The Strathclyde Literacy Clinic

  • Thomson, Jane (Academic)

Project: Internally funded project

Project Details


I developed the Strathclyde Literacy Clinic with my colleague, Sue Ellis, and was nominated for the Guardian Higher Education Award. The Strathclyde Literacy Clinic began as a volunteering project but has now been developed into an award bearing module.
Almost one-third of Strathclyde's B.Ed4 and B.Ed3 cohorts volunteered to take part. Students work in teams of four to coach one struggling pupil, who gets one lesson per week from each team member, for 10 weeks. Each student writes-up their lesson in a pupil-file (kept in school) and phones the next day’s student to report issues and discuss immediate learning priorities. Weekly tutorial support is provided for the student teaching teams by university staff.

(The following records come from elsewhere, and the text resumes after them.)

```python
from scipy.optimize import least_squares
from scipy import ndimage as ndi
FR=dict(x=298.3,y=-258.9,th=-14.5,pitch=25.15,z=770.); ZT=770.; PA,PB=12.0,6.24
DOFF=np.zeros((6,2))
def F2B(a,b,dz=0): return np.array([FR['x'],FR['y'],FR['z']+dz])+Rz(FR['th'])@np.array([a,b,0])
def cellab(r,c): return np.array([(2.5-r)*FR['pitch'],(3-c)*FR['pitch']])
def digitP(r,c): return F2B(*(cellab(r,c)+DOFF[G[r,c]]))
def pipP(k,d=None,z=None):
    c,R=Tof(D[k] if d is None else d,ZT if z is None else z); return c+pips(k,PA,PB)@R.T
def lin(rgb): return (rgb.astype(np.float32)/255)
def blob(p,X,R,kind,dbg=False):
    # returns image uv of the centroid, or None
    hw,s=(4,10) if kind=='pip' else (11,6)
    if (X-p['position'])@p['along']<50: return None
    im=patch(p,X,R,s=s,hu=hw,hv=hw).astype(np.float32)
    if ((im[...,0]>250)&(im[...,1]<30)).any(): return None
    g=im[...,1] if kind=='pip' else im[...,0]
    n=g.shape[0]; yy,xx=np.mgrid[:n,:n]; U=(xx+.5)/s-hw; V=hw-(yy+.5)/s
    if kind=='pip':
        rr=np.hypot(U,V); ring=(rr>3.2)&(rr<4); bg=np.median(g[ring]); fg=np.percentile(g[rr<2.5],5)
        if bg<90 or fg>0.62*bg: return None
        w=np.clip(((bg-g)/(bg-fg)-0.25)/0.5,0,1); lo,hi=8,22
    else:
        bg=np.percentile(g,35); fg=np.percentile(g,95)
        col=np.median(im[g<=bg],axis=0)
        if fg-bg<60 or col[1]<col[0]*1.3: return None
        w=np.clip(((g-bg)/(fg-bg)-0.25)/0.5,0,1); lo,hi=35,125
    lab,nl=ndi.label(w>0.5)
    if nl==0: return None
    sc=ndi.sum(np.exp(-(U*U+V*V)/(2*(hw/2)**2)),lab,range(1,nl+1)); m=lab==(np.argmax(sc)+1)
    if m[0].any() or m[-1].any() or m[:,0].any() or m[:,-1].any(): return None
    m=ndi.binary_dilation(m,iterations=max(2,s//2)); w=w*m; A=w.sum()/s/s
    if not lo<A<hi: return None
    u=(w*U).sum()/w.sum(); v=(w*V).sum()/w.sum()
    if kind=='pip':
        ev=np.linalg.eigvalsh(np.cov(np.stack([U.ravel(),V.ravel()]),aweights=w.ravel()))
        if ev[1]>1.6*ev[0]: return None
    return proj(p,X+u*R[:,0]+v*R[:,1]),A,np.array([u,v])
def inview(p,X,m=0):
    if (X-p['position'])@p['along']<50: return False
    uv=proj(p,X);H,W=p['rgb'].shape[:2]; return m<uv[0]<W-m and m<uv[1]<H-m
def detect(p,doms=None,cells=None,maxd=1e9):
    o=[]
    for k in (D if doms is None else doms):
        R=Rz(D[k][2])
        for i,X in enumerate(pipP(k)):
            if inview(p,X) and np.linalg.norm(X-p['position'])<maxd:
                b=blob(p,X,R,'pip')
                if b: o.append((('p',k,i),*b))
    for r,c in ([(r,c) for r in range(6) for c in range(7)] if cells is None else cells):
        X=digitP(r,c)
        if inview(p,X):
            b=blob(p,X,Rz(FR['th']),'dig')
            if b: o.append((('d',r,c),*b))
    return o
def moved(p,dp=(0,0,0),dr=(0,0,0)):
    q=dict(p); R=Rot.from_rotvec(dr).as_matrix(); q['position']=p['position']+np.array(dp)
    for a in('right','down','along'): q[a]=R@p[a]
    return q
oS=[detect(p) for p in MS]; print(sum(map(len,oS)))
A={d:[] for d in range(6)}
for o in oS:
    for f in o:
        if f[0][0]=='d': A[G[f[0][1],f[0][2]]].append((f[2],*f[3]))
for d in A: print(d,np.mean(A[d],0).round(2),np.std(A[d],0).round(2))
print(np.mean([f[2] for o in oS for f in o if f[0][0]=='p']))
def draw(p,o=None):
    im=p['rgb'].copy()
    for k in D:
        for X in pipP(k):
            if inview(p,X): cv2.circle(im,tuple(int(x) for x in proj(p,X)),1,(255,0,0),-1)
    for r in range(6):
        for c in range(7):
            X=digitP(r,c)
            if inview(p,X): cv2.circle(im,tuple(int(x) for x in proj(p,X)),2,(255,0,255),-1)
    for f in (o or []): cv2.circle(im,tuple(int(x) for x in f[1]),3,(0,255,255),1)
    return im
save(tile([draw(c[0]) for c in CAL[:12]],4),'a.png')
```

The project was designed to build student teachers’ fluency in real-time teaching responses in ways that provide a strong emotional and social dimension to their learning. It does this by using a short-term intervention in which student teachers use their literacy-teaching knowledge on real children with reading problems. It is based in one of the poorest parts of Glasgow and makes a real difference to the life chances of children in local primary schools. At the same time, it advances Strathclyde student teachers’ skills and maintains the University’s sector-leading status for literacy teacher education. This model incorporates a subtle shift from the focus that drives traditional models student-teacher learning. Instead of emphasizing planning and evaluating, it focuses directly on the student teacher’s impact on pupils’ learning, using hard measures of pupil progress. We use the group dynamic to generate discussion, create shared responsibility, and purposeful planning and record keeping, which all support responsive, informed teaching.
Every student teacher must learn what it feels like to make a lasting difference to a child’s life by helping them become literate. This is one example of the many ways that Strathclyde student teachers make a difference. In this project, they learn that they can make a difference, and how to go about it.

Key findings

Through participation in the Literacy Clinic, both struggling readers and the students who coach them are rewarded. The pupils make gains in their reading attainment, generally increasing reading age by up to 12 months during a 10 week period (although one child gained 2 years and 3 months). Students learn through collaborating with each other and using their content knowledge of teaching reading in a live situation.